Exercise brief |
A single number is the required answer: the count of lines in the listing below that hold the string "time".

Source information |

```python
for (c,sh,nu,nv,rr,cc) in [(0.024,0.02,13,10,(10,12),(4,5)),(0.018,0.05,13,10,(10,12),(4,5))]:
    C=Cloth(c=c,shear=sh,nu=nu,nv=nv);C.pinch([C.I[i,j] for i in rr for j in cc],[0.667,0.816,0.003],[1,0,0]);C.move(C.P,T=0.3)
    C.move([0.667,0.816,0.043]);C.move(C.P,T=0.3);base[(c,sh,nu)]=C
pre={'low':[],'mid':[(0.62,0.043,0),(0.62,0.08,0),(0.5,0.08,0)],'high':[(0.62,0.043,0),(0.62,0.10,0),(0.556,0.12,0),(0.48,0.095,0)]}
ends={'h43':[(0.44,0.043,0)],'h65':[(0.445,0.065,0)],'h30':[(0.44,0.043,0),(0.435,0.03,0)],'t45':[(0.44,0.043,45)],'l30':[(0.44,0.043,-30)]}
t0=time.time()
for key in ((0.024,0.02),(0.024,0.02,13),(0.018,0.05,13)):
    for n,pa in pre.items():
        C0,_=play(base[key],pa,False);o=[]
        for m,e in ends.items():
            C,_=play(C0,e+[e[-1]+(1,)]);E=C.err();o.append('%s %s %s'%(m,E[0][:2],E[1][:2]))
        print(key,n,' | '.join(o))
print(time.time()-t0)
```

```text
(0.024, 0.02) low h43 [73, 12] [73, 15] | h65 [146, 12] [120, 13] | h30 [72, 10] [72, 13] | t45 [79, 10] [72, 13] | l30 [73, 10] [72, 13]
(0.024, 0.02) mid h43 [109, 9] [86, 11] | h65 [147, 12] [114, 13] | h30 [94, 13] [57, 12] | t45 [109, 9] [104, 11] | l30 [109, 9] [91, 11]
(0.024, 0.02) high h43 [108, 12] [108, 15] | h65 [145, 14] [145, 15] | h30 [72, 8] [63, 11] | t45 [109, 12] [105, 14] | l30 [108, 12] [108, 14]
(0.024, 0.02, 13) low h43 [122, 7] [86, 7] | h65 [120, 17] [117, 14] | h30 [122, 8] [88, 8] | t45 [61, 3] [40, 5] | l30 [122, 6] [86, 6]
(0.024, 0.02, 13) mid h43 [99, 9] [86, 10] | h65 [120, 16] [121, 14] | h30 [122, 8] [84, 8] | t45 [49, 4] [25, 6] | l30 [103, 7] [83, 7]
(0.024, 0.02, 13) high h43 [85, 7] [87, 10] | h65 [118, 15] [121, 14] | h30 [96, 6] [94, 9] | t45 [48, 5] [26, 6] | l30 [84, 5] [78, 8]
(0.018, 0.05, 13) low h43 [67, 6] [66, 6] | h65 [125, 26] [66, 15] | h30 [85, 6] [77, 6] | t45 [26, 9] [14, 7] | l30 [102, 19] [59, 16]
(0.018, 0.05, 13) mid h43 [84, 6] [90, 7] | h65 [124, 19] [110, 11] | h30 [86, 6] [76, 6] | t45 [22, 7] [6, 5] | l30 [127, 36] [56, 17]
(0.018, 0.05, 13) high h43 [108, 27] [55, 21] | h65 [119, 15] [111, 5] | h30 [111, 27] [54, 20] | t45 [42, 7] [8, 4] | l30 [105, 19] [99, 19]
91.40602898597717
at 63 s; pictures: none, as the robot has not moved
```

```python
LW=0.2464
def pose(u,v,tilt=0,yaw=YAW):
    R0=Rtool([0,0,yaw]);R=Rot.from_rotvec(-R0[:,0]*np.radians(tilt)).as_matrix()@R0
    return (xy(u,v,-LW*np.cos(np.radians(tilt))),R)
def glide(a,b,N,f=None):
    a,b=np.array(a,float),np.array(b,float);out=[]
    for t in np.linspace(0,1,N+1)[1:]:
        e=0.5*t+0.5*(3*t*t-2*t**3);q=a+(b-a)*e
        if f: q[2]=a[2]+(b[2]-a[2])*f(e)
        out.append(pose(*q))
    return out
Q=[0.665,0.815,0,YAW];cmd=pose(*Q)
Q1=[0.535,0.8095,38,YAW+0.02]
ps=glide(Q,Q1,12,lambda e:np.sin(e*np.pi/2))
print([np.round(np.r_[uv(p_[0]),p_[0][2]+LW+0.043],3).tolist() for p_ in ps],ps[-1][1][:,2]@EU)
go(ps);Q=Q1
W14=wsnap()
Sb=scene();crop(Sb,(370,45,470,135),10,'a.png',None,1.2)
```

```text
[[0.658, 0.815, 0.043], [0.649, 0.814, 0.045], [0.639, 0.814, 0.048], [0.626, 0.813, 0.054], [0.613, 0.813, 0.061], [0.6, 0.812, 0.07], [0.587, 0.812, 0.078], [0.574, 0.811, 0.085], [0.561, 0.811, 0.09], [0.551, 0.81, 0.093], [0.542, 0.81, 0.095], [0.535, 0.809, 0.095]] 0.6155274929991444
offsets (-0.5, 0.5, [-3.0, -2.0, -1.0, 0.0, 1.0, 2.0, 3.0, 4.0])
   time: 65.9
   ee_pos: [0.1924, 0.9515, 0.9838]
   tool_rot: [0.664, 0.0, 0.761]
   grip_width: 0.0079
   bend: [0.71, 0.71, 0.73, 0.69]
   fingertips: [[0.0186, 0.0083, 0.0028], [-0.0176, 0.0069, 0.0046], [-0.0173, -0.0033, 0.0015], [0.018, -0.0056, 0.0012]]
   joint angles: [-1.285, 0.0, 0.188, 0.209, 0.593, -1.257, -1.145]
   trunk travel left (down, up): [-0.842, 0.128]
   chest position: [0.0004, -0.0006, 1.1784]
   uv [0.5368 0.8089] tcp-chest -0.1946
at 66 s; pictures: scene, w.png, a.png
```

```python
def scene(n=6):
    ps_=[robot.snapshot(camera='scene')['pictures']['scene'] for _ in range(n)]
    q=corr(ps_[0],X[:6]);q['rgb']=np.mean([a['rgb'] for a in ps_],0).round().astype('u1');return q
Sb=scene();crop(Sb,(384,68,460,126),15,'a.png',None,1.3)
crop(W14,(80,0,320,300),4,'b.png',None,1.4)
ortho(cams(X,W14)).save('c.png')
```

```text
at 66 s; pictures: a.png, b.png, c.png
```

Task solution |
3